Тот неопределенно пожал плечами:
– Я бы хотел ответить утвердительно, госпожа, но пока в этом не уверен. Скорее всего, худшее уже позади. Нужно сказать, я поражен живучестью его организма. Куда более сильные и крепкие мужчины уже скончались бы. По-моему, император – необыкновенный человек. Завтра к полудню мы будем знать точнее. Если в стуле больше не увижу крови, то можно надеяться на счастливый исход. Бог милостив, император справится.
– Боги милостивы, – рассеянно поправила я, хотя вовсе не собиралась спорить о религии с иудеем. Он же в ответ снисходительно улыбнулся мне, как будто знал что-то такое, о чем мне не было известно.
Послышался какой-то хрип, и я нагнулась к постели больного. Калигула пытался говорить.
– Что? Что, Гай?
Он подавил приступ дрожи, чуть приподнялся на подушке, сжал зубы и просипел, будто каждое слово давалось ему с мучительной болью:
– Я… могу умереть.
– Боги не допустят, чтобы еще один сын Германика оставил этот мир! – с жаром возразила я, и Калигула слабо улыбнулся.
– Мне нужно кое-что сделать… на случай… ты понимаешь?
Я замотала головой:
– Гай, ты обязан поправиться! Макрон и Силан что-то замышляют. Они таскают повсюду Гемелла, как будто он уже сменил тебя. А этот идиот старается задобрить горожан, чтобы те поддержали его. И мне кажется, что заболел ты не без помощи Макрона.
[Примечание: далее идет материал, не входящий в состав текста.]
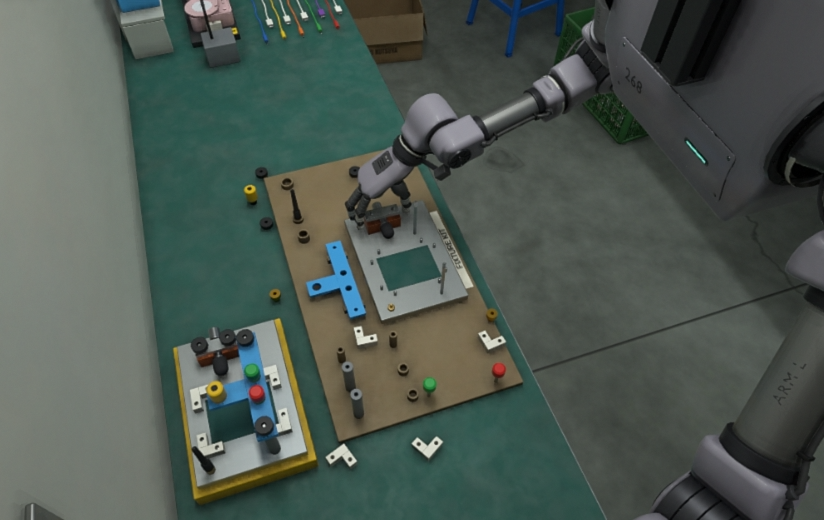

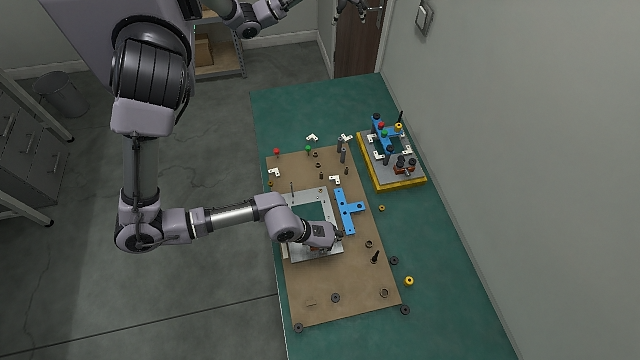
А может, и Силан приложил руку.
Я приготовилась спорить, но, к моему удивлению, брат только кивнул с загадочным выражением:
– Ливилла, Макрон частенько жаловался, что ты недолюбливаешь его. Это заставило меня задуматься, и я наблюдал за ним еще до того, как это случилось… – Его речь прервал приступ мучительного кашля; Калигула отхаркнул в тряпицу что-то отвратительное и, обессиленный, откинулся на подушки, но спустя несколько минут смог продолжить: – Я ожидал чего-то подобного. Тиберий был ужасным человеком, но он преподал мне один очень важный урок, за что я ему теперь благодарен. – Я нахмурилась, и брат, хотя и был едва жив, не удержался от смешка. – С тех пор как мы вернулись в Рим, я постоянно принимал крошечные дозы различных ядов, чтобы повысить свою устойчивость к ним. К счастью, я извлек урок и из собственных действий и пил вытяжку из ягод абруса. Мой недуг – последствия того самого красного яда, я уверен в этом.
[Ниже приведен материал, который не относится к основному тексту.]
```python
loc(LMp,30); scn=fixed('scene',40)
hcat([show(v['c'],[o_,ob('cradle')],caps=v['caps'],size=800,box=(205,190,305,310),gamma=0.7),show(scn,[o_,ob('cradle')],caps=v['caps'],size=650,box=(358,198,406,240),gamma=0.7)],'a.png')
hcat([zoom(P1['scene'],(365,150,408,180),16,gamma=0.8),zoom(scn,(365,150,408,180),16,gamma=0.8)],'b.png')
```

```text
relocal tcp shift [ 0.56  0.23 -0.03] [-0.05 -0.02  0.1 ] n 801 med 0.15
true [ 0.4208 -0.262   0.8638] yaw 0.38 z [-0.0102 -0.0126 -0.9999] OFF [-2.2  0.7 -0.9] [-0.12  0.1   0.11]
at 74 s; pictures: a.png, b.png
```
В полном изумлении я отступила на шаг.
– Да, – подтвердил Калигула и усмехнулся. – Я сам познакомил Макрона с абрусом, и в знак благодарности он меня им же и отравил. Но я успел привыкнуть к яду за прошедшие месяцы, и потому есть хороший шанс, что я выживу. На такой исход Макрон не рассчитывал.
Я все не могла оправиться от потрясения:
– Ты принимал яд? Да ты сумасшедший!
– Зато живой, – буркнул брат. – Хотя все еще может обернуться иначе… Пусть придет писец. И велите преторианцам покинуть здание. Отныне за охрану дворца отвечают германцы.
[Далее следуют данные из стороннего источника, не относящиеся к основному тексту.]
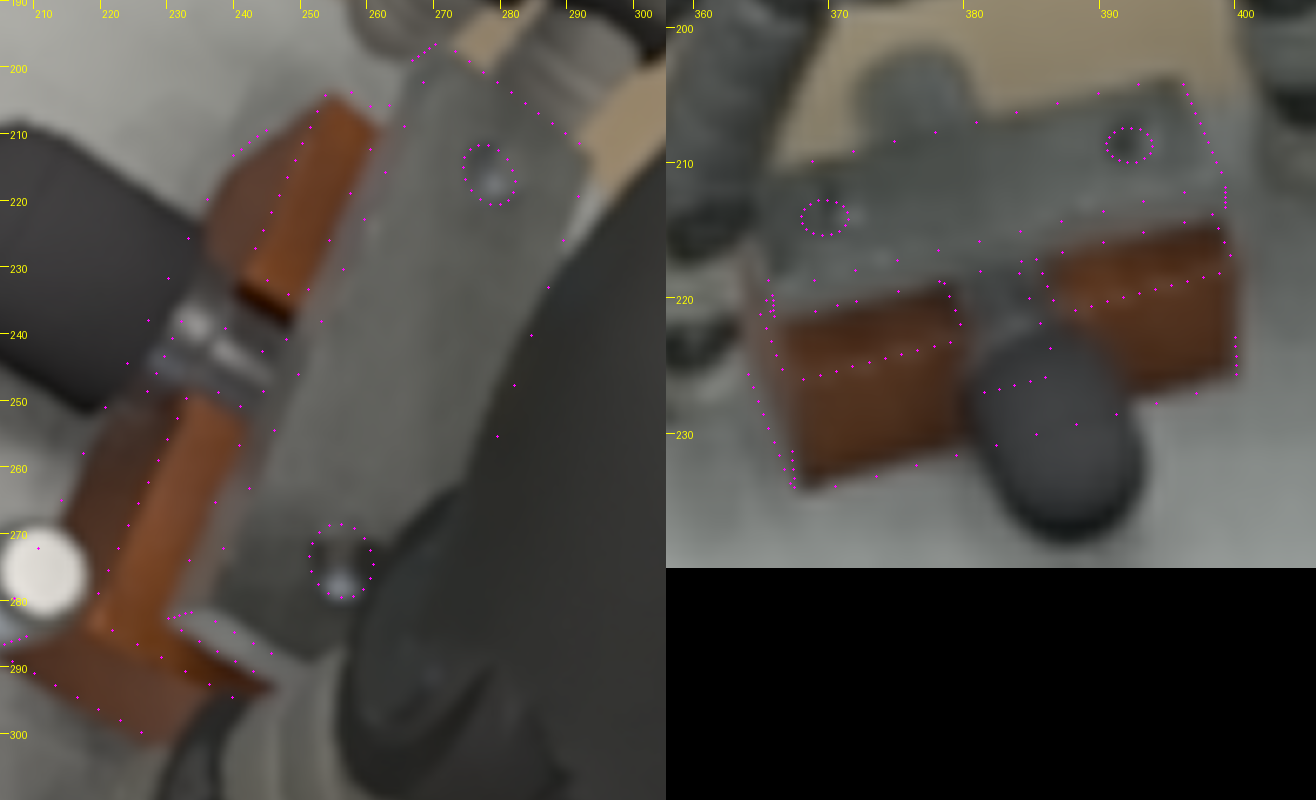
Я вздрогнула. Мозг нарисовал неприятную параллель между моим сиплым, слабым братом и старым тираном, предшествовавшим ему на троне: яд, германцы, преторианец-предатель.
– Зачем тебе писец? – подала голос Друзилла.
– На случай моей смерти я должен написать новое завещание. Друзилла, в нем я все оставлю тебе.
Сестра не поверила своим ушам, а я вынуждена была бороться с горькой ревностью. Как же так? Любимая сестра Калигулы получит все, а я – ничего? Но следующие слова брата все разъяснили. Как оказалось, мне не на что было обижаться.